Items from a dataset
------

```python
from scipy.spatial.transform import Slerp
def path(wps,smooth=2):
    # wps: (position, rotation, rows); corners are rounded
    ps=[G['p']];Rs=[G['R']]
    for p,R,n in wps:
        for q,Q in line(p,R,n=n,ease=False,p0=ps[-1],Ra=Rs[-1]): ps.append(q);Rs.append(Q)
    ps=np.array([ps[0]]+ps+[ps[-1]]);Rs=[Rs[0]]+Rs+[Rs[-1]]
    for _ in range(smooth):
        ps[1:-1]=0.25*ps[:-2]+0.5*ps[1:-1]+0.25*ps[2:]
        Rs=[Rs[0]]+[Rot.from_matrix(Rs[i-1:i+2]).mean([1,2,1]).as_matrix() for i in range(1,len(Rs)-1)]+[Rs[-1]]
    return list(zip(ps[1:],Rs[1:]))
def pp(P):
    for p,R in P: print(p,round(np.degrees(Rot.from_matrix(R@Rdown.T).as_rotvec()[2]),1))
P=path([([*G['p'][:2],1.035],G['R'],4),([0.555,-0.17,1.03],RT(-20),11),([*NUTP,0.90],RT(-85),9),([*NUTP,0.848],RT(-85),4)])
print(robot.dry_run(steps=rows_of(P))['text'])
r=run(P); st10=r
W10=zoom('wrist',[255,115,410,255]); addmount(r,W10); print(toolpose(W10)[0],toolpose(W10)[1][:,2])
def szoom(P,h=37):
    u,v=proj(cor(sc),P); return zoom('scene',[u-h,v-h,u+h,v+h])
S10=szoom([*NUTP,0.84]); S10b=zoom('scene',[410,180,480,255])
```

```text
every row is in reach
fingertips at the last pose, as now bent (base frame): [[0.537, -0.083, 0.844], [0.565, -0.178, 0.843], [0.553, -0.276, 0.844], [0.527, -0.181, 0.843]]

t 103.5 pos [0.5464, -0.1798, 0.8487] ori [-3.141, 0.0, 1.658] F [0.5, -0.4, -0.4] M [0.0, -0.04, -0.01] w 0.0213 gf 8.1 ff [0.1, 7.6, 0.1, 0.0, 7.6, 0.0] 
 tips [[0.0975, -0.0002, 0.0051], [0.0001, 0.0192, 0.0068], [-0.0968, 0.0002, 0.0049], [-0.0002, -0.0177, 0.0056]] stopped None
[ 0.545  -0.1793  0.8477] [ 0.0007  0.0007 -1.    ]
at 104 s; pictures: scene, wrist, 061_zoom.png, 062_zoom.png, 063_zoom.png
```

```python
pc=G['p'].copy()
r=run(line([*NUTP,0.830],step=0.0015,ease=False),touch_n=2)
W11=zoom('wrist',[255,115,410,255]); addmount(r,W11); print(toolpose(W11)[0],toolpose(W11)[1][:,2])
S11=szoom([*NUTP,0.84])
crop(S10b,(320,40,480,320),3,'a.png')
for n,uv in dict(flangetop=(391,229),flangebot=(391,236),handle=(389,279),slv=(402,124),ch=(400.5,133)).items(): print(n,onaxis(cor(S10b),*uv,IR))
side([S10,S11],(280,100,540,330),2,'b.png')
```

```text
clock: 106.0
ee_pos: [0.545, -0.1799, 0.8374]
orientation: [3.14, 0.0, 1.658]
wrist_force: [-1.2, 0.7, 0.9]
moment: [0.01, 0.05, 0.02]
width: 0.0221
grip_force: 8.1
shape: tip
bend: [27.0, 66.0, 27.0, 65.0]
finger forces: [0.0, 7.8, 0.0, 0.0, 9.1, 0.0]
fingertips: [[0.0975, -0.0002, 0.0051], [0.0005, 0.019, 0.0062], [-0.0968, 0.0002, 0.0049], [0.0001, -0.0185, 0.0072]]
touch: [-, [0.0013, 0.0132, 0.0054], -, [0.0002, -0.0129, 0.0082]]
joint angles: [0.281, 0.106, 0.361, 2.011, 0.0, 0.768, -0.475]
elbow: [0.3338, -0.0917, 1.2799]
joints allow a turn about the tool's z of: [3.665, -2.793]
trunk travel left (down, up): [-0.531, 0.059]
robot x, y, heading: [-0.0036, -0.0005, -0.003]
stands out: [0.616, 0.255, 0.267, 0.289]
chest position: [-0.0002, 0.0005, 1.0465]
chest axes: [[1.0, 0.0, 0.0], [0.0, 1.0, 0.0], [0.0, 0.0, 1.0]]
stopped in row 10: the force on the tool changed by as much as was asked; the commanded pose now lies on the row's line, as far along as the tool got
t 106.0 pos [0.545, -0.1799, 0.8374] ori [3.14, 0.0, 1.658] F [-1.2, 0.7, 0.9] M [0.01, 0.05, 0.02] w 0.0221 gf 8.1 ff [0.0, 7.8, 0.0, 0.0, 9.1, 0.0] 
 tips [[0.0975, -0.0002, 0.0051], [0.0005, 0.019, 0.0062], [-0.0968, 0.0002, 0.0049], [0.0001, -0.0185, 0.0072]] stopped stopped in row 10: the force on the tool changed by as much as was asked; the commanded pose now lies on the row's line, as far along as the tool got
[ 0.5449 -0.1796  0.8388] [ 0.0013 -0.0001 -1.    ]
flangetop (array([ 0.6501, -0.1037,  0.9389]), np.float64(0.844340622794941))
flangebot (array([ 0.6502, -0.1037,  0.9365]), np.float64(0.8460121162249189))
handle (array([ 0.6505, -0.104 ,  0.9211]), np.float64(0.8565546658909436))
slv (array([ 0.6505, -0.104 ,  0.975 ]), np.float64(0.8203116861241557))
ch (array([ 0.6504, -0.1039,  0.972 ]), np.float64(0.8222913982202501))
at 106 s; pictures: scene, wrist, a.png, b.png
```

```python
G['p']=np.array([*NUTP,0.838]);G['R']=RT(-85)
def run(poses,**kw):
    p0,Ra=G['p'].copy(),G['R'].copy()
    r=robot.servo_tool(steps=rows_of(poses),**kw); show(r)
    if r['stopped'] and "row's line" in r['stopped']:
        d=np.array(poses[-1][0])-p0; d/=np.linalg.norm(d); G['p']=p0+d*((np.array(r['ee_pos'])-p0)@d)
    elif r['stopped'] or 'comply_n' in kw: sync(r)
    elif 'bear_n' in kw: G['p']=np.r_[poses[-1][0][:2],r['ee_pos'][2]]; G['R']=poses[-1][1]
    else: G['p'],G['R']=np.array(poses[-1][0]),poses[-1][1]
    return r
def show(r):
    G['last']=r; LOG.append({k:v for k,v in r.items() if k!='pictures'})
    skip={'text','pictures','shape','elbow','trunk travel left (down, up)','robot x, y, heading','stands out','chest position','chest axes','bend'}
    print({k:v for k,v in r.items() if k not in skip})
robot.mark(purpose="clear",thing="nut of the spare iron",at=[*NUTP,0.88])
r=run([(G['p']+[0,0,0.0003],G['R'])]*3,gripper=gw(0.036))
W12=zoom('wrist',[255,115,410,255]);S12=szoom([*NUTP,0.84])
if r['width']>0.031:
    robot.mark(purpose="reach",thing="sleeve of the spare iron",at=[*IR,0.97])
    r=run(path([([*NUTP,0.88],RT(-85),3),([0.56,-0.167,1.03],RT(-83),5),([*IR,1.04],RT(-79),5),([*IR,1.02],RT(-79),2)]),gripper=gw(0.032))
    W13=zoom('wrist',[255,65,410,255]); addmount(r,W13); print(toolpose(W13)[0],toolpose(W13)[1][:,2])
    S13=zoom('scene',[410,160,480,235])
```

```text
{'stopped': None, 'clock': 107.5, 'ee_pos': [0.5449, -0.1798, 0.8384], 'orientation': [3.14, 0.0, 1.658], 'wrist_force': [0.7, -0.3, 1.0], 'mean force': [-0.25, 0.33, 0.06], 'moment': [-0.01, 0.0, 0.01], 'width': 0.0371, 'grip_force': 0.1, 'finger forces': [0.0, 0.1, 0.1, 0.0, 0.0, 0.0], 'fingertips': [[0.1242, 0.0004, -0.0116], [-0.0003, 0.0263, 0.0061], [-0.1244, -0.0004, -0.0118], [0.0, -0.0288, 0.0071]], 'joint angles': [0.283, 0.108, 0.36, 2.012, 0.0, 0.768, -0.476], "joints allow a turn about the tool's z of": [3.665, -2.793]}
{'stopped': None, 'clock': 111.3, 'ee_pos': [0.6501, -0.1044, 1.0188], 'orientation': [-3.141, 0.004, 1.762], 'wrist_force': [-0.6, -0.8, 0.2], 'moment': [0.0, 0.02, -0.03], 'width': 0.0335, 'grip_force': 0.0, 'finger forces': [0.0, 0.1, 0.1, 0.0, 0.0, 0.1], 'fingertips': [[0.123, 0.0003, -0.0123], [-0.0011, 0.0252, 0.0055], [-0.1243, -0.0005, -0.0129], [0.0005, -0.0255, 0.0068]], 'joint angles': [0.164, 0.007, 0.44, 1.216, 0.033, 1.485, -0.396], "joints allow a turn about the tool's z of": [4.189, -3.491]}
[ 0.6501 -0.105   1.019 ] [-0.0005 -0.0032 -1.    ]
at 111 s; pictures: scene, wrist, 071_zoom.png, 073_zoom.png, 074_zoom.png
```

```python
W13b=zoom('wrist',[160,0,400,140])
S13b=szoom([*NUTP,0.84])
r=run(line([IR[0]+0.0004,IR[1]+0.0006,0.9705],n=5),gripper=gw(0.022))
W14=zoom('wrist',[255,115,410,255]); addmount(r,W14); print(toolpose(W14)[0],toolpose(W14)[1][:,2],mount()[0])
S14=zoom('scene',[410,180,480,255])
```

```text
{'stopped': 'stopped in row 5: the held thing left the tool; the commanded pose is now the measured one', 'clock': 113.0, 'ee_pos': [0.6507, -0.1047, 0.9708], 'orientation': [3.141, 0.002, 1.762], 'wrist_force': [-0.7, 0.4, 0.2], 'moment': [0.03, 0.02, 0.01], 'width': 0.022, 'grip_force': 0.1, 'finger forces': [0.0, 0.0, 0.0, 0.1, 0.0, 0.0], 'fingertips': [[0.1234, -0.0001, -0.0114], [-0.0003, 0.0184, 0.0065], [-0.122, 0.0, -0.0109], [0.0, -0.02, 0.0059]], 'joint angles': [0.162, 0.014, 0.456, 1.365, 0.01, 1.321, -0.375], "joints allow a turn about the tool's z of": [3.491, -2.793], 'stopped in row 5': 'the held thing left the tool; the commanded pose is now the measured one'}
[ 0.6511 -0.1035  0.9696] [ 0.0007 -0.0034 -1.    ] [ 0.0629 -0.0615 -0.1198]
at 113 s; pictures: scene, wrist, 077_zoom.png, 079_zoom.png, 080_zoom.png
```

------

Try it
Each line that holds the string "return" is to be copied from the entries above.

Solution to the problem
    return list(zip(ps[1:],Rs[1:]))
    u,v=proj(cor(sc),P); return zoom('scene',[u-h,v-h,u+h,v+h])
    return r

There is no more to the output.